Her story begins in war, because while Hekate is an immortal child of powerful and feared Titan parents, the Titans and Olympians have been at war for centuries by the time she’s born, and the Titans are losing. When Hekate is still very young, she and her mother, Asteria, must go on the run from Zeus and Poseidon. They find refuge in the Underworld, where Hades, their pursuers’ brother, offers safety to the child who has yet to come into her powers, but cannot save Asteria. So begins Hekate’s new life as an orphaned immortal child in the Underworld struggling to find her place and create a life for herself.
Loss, loneliness, independence, the constant push and pull between settling into others’ constraints and living for yourself: true to Greek myth, Hekate’s story mirrors human struggles in an amplified way. None of her path is easy, none of her relationships are straightforward, and that makes this book captivating. I had a hard time putting it down, and lost sleep over it.
Nikita Gill is a true artist with poetic imagery. The format of Hekate is poetry, so it’s both a fast and stunningly evocative read.

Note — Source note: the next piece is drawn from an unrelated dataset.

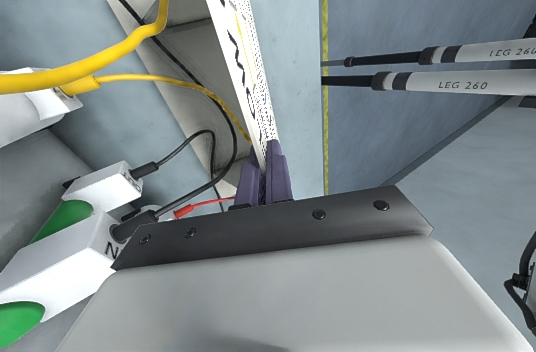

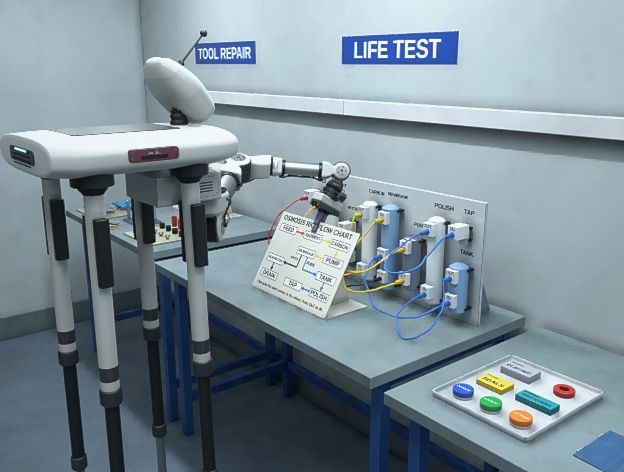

If you worry about reading poetry please don’t let that intimidate you: Gill’s writing style is beautiful and accessible. Instead of pages of narrative prose, we have shining moments of description to keep us on the path, evoking the senses in a scene without overwhelming the story’s plot. The characters are still fully developed, the settings are wonderfully painted, and the format allows for fast paced action scenes that work perfectly for battle.
Hekate The Witch is one of my favorite books from 2025. I loved every moment of Hekate’s story, and I can’t wait for the next book in Nikita Gill’s Goddesses of the Underworld series.